In 1921, with the Wagon Massacre, the British made a calculated design to communicate to these peasants and their leaders that the British raj still had complete control over their body.
Thus, the massacre on the penal Wagon-1711, which carried the peasant prisoners to a remote jail in Tamil Nadu, cannot be taken as an imperial anomaly. It was rather an unapologetic continuum of the colonial penal violence across south Asia. Also, it was a continuation of death by suffocation/asphyxia method that the colonial regimes had put into practice, from southern America to Africa to Asia, since the 16th century. In the 19th century, the French colonial state had systematised such murders after facing serious native resistance in their colonies, and many ethnic tribes were wiped out under their notorious army leaders like Thomas Robert Bugeaud. Memoirs of prison inmates in colonial south Asia also suggest that the British empire in India designed asphyxial cells in their prisons and forts for solitary confinement in the twentieth century.
Therefore, the aforementioned sealed wagon can be taken as part of a time-tested imperial penal method, conceived to punish the disorderly subalterns from Malabar which emerged as the biggest resistance habitus in south India. Those peasant-prisoners had to fight with each other for breath, air, water and foot space. On this wagon, survival had become their only motive which left them with no option but snatch it from the other prisoner who could be his friend or brother. Imperial viciousness ensured that each prisoner had turned a potential murderer out of compulsion. Thus, the British empire ensured that each peasant on this wagon would die either in suffocation or live in a perpetual guilt of being a murderer. Hitchcock, who can be rightly called the ‘butcher of Podanur’, conceived of the Wagon-1711 as a moving spectacle of imperial might through mass asphyxia.

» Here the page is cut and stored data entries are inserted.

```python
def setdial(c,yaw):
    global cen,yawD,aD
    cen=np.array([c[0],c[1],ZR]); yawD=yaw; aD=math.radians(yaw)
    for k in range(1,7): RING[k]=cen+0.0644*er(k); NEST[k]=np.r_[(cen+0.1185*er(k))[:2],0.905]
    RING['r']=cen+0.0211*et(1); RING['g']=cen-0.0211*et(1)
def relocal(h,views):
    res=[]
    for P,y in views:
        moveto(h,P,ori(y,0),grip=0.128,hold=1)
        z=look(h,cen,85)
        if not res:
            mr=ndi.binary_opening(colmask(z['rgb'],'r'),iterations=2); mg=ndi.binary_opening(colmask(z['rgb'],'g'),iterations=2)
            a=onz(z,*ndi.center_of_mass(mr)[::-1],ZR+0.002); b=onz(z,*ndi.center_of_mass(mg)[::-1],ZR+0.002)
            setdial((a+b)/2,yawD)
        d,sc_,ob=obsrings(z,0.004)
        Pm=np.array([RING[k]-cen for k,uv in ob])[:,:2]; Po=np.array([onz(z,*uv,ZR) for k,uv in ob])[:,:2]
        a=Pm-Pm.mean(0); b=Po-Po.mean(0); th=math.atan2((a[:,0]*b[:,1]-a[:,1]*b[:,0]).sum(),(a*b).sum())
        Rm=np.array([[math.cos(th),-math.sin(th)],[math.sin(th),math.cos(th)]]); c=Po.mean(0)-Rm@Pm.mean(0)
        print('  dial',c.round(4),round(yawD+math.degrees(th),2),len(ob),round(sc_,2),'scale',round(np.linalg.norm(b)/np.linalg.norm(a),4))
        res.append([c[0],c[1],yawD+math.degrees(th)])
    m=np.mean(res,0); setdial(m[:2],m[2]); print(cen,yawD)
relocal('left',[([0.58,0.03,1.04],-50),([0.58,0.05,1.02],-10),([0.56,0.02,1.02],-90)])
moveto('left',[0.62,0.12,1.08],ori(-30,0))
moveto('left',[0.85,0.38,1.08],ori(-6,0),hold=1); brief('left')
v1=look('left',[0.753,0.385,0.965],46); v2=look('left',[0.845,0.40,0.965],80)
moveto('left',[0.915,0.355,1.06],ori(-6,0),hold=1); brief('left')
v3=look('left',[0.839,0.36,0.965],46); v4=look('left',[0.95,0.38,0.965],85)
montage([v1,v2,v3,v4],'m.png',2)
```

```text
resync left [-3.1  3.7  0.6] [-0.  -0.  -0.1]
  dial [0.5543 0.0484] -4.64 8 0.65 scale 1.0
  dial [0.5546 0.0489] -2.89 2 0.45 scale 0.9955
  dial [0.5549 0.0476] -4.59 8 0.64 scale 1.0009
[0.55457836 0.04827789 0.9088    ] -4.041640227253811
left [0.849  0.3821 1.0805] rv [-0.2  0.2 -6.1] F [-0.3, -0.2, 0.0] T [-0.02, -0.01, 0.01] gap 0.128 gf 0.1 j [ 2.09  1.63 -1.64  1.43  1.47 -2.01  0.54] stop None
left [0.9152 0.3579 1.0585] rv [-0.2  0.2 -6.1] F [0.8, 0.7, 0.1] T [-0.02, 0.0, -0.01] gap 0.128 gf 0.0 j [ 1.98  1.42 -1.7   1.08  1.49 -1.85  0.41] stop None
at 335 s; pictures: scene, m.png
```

In short, the wagon massacre of 1921 was a calculated execution of a penal agenda which an asphyxial empire had designed to contain the expanding networks of popular dissent in Malabar. The cruelty involved in it was an extension of the British racial sensibility which found no ethical issues with mass suffocations and murder. To argue after Frantz Fanon, the resistance philosopher from Martinique, the crushing of the Malabar rebellion, its asphyxiation and the deaths through exhaustion were all part of a mad dream that the British imperial regime continued to have in Malabar in the early 20th century.
(The writer is an assistant professor with Delhi University.)